- Charles Hamilton
- Born: Charles Harold St. John Hamilton 8 August 1876 Ealing, Middlesex, England
- Died: 24 December 1961 (aged 85) Kingsgate, Kent, England
- Occupation: Author
- Writing career
- Notable work: Billy Bunter

= Charles Hamilton (writer) =

English writer of school stories (1876–1961)

Charles Harold St. John Hamilton (8 August 1876 – 24 December 1961) was an English writer, specialising in writing long-running series of stories for weekly magazines about recurrent casts of characters, his most frequent and famous genre being boys' public school stories, though he also wrote in other genres.
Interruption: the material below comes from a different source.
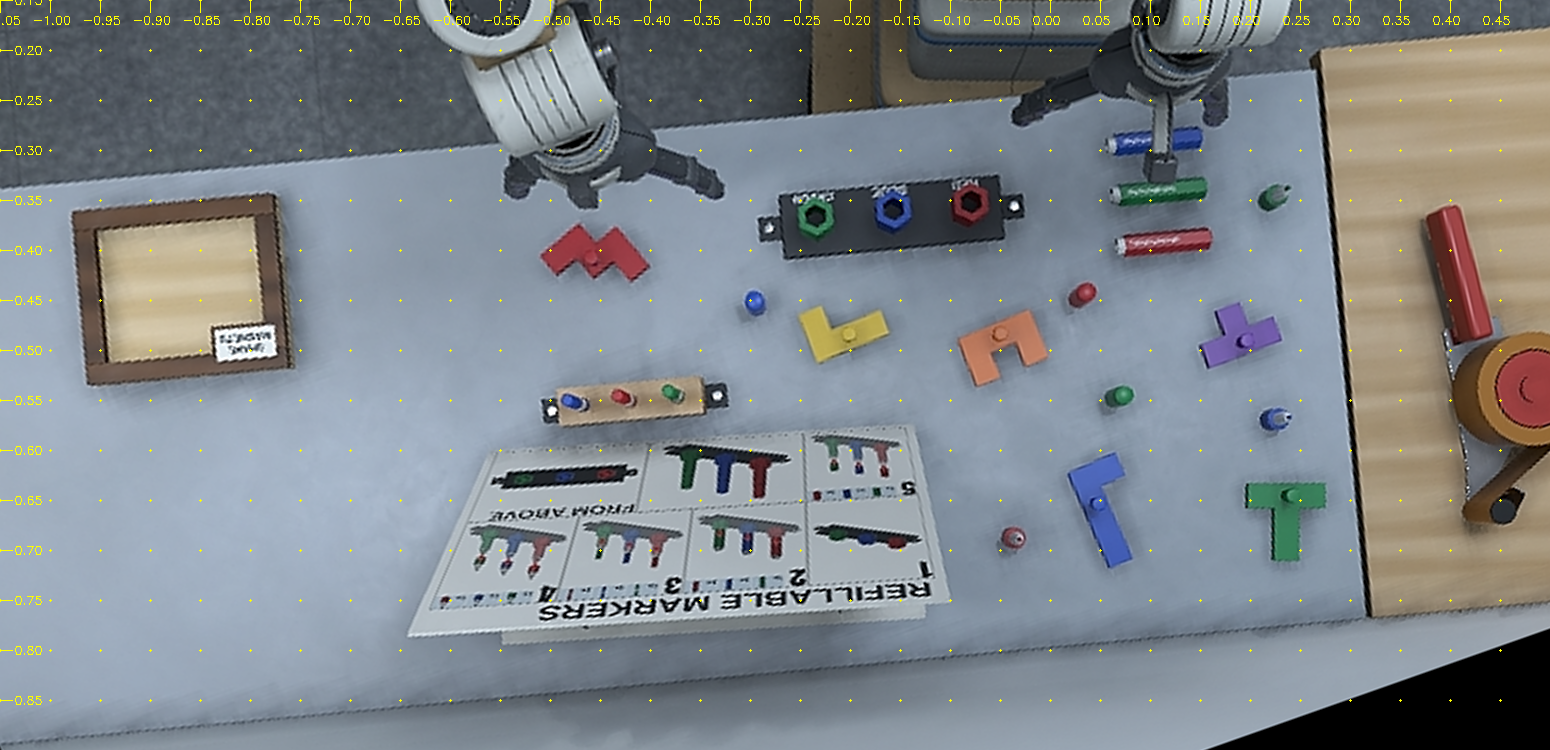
He used a variety of pen-names, generally using a different name for each set of characters he wrote about, the most famous being Frank Richards for the Greyfriars School stories featuring Billy Bunter. Other important pen-names included Martin Clifford (for St Jim's), Owen Conquest (for Rookwood) and Ralph Redway (for The Rio Kid). He also wrote hundreds of stories under his real name such as the Ken King stories for The Modern Boy.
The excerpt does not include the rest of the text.